Finding all $c\in \mathbb{Z}_5$ for which $\mathbb{Z}_5[x]/\langle x^3+2x+c\rangle$ is a field. Finding all $c\in \mathbb{Z}_5$ for which $\mathbb{Z}_5[x]/\langle x^3+2x+c\rangle$ is a field.  
I have worked out $0$ is not because it factors to $x(x^2+2)$.
I believe that $c=1,2,3,4$ are all fields because it is irreducible, but I am not confident in this answer.  Can anyone help?

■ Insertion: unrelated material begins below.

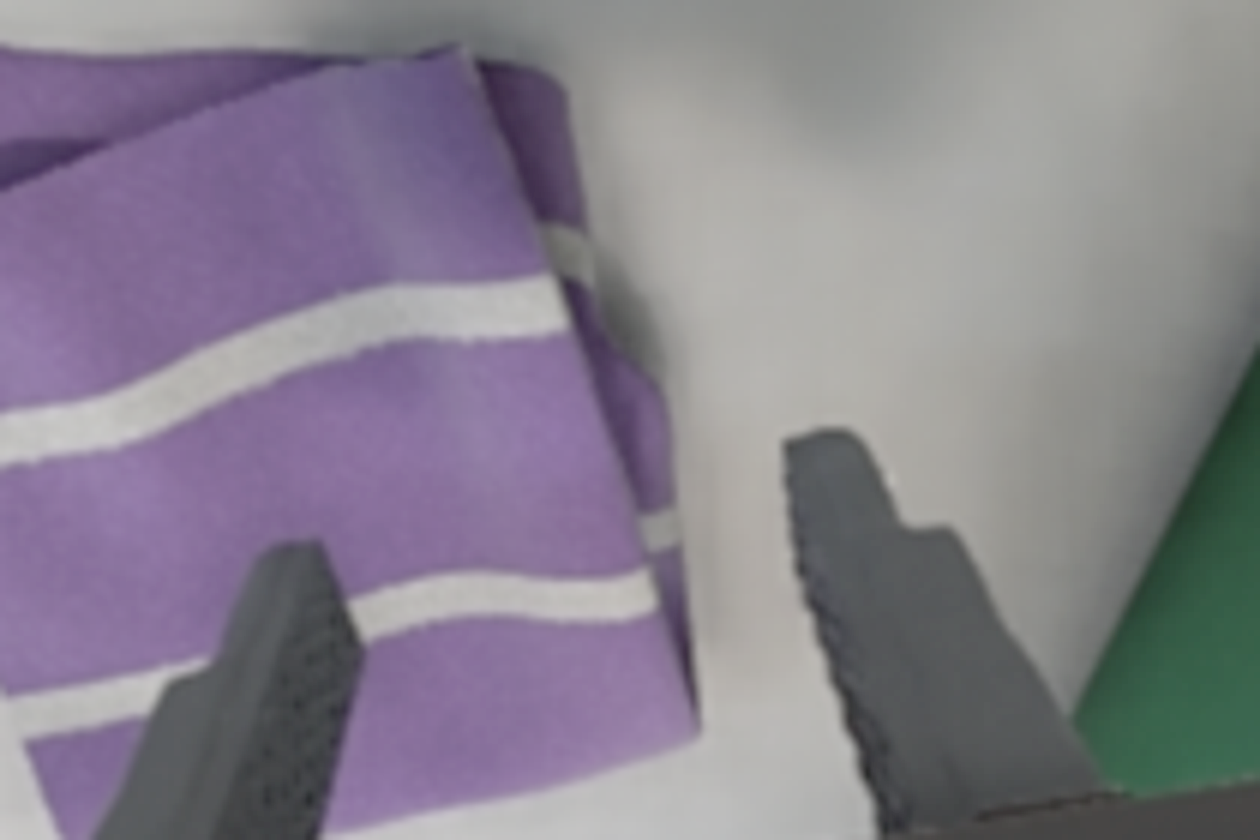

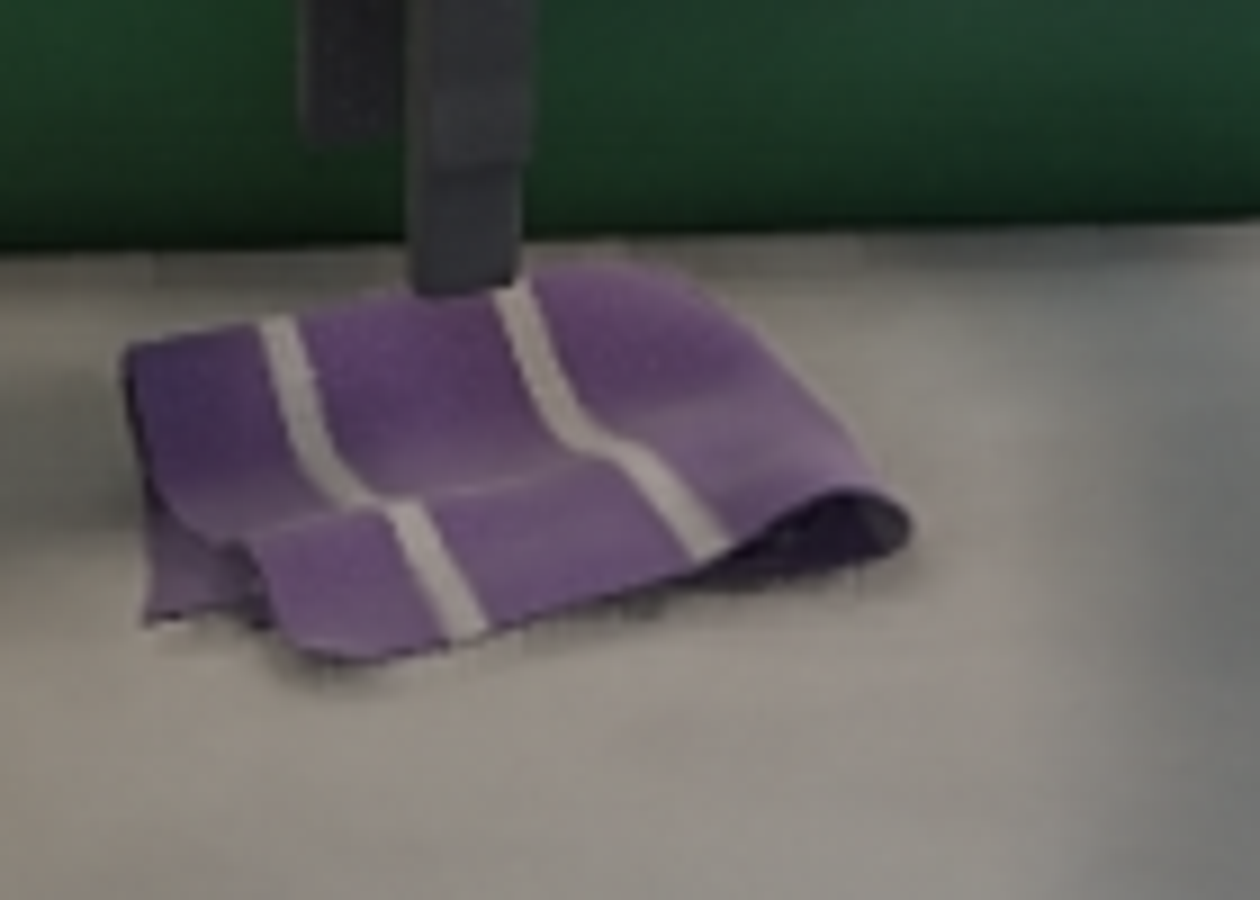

 A: Note that $\mathbb Z_5[x]$ is a PID, so all prime ideals are maximal, i.e. $\mathbb Z_5[x]/\langle x^3+2x+c\rangle$ is a field iff $x^3+2x+c$ is prime (and since PIDs are UFDs, it suffices to show that $x^3+2x+c$ is irreducible). Since $x^3+2x+c$ has degree $3$, if it is not irreduible it must factor into a linear and a quadratic polynomial, thus it has a root. So it suffices to determine for which $c$ it has a root in $\mathbb Z_5$. Since $\mathbb Z_5$ is so small, the easiest way is probably to plug in each element of $\mathbb Z_5$ and see for what $c$ they are roots. This gives us:
$$\begin{align}
x=0 &: c=0\\
x=1 &: 3+c=0\\
x=2 &: 2+c=0\\
x=3 &: 3+c=0\\
x=4 &: 2+c=0\\
\end{align}$$
thus $x^3+2x+c$ is irreducible for $c=1,4$.
A: $\Bbb Z_5[x] / \langle x^3 + 2x + c \rangle$ is a field iff $f(x) = x^3 + 2x + c$ is irreducible in $\Bbb Z_5$. This is because $\Bbb Z_5$ is a field, so $\Bbb Z_5[x]$ is a Euclidean domain. In particular, every prime ideal in $\Bbb Z_5[x]$ is maximal, and an ideal is prime iff it's irreducible.
Since $\operatorname{deg} f(x) = 3$, $f(x)$ is irreducible iff it doesn't have any roots in $\Bbb Z_5$.
For each $k \in \Bbb Z_5$, solve $f(k) = 0$ for $c$ and dismiss this value of $c$. The values that are left in the end give a field. (Hint: Your current answer is wrong.)